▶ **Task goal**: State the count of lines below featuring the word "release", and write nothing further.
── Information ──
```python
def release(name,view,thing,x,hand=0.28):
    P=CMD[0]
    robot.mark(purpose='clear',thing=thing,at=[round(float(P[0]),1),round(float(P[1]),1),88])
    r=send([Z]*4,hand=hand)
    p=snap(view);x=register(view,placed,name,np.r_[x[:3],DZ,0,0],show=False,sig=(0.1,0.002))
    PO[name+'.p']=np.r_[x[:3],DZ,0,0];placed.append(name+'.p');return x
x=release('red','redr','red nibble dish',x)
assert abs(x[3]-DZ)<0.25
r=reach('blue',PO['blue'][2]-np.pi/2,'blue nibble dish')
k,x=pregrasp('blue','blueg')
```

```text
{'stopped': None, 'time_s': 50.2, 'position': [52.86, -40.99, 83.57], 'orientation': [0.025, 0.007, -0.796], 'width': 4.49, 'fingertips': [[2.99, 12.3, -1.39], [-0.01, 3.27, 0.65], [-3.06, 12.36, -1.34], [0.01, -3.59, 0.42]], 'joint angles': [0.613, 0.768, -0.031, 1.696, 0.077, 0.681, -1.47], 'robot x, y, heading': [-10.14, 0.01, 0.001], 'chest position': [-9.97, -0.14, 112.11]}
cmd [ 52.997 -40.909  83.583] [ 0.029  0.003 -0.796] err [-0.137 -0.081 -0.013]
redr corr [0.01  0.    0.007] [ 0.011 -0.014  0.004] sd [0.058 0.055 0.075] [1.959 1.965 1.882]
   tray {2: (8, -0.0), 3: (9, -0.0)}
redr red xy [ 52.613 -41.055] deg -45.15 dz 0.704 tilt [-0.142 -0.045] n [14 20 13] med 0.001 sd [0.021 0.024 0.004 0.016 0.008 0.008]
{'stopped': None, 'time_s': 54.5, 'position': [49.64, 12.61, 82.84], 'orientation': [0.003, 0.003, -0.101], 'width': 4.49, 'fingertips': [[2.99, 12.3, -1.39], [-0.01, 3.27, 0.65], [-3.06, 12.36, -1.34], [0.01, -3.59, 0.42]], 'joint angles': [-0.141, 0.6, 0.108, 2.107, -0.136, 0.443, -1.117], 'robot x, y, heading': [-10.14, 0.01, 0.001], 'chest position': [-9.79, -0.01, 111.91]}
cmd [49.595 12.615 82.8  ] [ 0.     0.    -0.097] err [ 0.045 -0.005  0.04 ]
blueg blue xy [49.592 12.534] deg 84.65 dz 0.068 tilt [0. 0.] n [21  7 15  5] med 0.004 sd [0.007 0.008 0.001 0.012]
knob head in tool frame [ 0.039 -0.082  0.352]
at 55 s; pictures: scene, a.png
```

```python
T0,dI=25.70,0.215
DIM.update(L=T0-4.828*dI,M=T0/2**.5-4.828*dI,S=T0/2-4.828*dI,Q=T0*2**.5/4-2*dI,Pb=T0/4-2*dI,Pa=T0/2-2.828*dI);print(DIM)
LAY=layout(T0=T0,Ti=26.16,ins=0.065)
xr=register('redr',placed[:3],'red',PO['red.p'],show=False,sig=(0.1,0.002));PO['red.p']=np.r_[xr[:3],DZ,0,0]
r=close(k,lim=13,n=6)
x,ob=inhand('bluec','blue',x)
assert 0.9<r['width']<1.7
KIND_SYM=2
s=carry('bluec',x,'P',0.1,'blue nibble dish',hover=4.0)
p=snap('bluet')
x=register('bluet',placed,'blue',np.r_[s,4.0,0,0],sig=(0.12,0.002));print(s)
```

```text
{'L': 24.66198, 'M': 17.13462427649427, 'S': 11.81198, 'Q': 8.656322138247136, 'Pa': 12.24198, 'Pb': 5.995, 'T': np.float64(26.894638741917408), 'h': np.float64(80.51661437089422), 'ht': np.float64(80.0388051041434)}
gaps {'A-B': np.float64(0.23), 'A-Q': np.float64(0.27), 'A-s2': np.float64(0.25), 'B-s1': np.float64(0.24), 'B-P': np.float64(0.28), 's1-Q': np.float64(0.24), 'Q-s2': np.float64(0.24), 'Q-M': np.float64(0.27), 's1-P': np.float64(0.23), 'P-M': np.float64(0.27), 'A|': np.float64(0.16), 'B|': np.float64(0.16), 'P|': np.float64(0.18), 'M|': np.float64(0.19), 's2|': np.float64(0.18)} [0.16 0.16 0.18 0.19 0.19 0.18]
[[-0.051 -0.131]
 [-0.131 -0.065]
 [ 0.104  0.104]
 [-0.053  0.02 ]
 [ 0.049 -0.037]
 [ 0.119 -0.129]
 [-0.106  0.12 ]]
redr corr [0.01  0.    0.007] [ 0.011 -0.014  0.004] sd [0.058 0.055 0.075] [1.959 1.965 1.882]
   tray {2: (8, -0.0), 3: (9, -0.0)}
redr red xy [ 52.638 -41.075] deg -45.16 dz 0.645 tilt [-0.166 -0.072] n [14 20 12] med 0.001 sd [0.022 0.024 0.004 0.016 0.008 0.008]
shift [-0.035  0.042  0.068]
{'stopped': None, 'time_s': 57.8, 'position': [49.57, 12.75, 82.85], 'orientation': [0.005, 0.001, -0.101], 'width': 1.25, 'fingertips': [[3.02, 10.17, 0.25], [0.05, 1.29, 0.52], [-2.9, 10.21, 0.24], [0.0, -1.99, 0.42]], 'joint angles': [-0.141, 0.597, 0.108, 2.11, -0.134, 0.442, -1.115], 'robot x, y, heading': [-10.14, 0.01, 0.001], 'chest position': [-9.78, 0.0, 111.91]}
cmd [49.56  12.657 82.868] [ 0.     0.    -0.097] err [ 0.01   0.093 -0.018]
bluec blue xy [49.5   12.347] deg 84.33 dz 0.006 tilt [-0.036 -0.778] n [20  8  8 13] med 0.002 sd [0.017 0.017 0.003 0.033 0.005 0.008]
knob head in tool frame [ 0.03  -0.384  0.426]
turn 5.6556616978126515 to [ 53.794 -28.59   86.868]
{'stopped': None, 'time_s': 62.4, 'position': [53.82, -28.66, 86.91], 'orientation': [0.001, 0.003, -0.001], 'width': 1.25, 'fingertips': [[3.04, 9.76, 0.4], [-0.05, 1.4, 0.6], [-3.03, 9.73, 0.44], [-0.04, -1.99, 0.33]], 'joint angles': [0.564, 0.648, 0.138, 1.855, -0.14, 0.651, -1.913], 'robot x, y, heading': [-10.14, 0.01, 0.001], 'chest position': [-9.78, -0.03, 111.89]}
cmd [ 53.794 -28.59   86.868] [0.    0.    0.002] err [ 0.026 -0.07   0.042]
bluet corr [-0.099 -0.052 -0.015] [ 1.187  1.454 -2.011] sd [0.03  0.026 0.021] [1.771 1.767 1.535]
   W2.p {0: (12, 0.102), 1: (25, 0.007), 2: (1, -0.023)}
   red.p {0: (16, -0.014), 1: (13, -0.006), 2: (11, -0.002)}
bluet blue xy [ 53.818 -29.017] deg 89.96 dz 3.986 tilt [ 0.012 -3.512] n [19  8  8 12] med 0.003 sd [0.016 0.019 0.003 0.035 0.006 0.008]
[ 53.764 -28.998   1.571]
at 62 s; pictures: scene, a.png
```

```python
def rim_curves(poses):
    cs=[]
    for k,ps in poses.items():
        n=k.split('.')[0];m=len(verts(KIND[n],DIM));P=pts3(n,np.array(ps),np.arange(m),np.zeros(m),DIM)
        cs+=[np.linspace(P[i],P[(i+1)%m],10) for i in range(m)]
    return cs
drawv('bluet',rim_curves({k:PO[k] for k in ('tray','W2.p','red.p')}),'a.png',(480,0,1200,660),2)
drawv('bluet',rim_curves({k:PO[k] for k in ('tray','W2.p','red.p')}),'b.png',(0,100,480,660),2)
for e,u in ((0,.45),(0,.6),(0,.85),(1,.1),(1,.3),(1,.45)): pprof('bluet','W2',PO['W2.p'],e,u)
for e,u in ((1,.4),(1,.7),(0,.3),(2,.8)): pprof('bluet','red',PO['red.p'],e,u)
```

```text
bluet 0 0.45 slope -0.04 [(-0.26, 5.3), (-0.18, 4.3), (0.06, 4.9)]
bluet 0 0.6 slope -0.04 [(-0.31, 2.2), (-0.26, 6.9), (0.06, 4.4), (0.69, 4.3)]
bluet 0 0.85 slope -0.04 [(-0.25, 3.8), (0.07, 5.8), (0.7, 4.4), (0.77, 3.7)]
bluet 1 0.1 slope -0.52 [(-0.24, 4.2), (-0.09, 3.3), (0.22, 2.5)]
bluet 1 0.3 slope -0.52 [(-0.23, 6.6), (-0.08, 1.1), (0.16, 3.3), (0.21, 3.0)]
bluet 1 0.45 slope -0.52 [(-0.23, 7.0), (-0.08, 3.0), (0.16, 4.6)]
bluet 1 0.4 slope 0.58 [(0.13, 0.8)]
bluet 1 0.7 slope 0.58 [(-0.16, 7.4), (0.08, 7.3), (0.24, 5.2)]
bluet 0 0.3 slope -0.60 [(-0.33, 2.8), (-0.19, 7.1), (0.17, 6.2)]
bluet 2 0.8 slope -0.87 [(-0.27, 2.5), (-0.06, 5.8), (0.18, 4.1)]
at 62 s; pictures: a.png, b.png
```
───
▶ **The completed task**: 2